29.01.2025, par Sofia Ruiz Palazuelos, Claire Lapique
Mis à jour le 29.01.2025
Sur le marché du travail, 30 à 50 % des postes s’obtiendraient grâce aux réseaux de connaissances. Mais sur lesquels s’appuyer pour décrocher un emploi ? Surprise : ce ne sont pas les cercles d’amis proches qui fonctionnent le mieux !

Cet article est issu de la revue Dialogues économiques éditée par AMSE.

Pour obtenir un emploi, traverser la rue est rarement suffisant. Il faut savoir développer différentes stratégies : prospecter, peaufiner sa candidature, mais aussi « réseauter ». Les cercles de connaissances peuvent en effet servir de tremplin pour la carrière, et certains n’hésitent pas à jouer de leurs contacts. Mais, au-delà des collègues, les amis jouent aussi un rôle crucial en faisant circuler les offres d’emploi.

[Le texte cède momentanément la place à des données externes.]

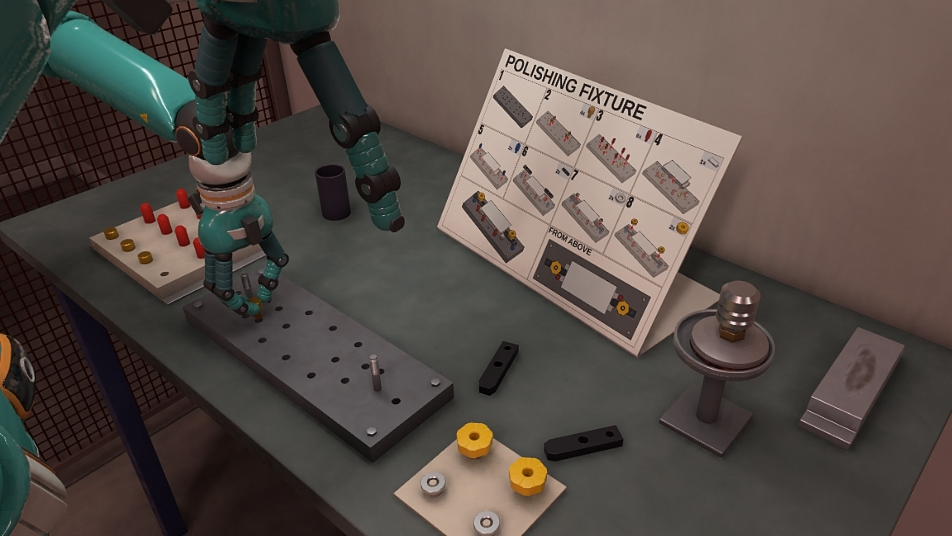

Or des contacts dispersés qui ne se connaissent pas entre eux et une bande d’amis proches qui se regroupent fréquemment ne sont pas la même chose. Et les liens que nous tissons avec les autres peuvent avoir des conséquences sur les opportunités que nous recevons. Une équipe de chercheurs nous montre comment et surtout grâce à quels réseaux être plus facilement embauché1

Réseauter, oui, mais comment ?

LinkedIn, mais aussi Facebook, Instagram et bien d’autres réseaux sociaux sont devenus des plateformes d’embauche. En 2017, aux États-Unis, la chaîne de fast-food McDonald’s lançait sa campagne de recrutement sur le réseau Snapchat, en diffusant des vidéos de 10 secondes de ses employés présentant les avantages à travailler chez McDo2. En quelques clics, les utilisateurs pouvaient accéder aux offres d’emploi près de chez eux et postuler sur Internet.

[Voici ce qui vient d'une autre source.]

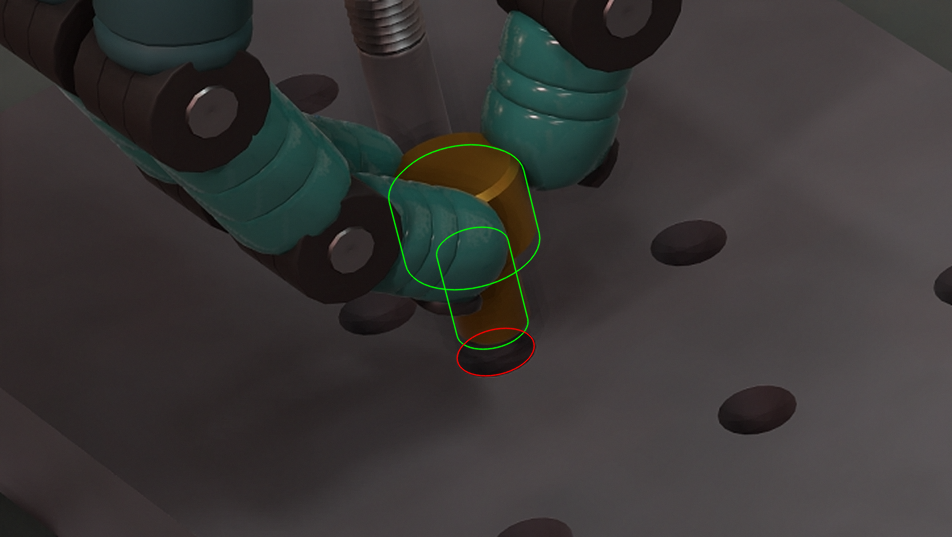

L’entreprise n’est d’ailleurs pas la seule à chercher ses employés sur les réseaux. Dès 2016, la directrice marketing de la banque J.P. Morgan annonçait déjà au média Business Insider3 : « Vous devez aller chercher les gens là où ils sont et là, ils sont sur Snapchat. »

Deux femmes discutant d'un projet de création d'entreprise. (Photo Wayhome.Studio /stock.adobe.com)

Aujourd’hui, près de 82 % des demandeurs d’emploi utilisent les réseaux sociaux. Mais il n’y a pas que sur Internet que les réseaux de connaissances permettent d’obtenir un emploi. Les cercles d’amis côtoyés au quotidien sont aussi fréquemment utilisés : 30 à 50 % des emplois seraient obtenus grâce aux contacts personnels, selon plusieurs études. Toutefois, la qualité du réseau et sa structure peuvent avoir des conséquences inattendues sur la probabilité d’obtenir un emploi. 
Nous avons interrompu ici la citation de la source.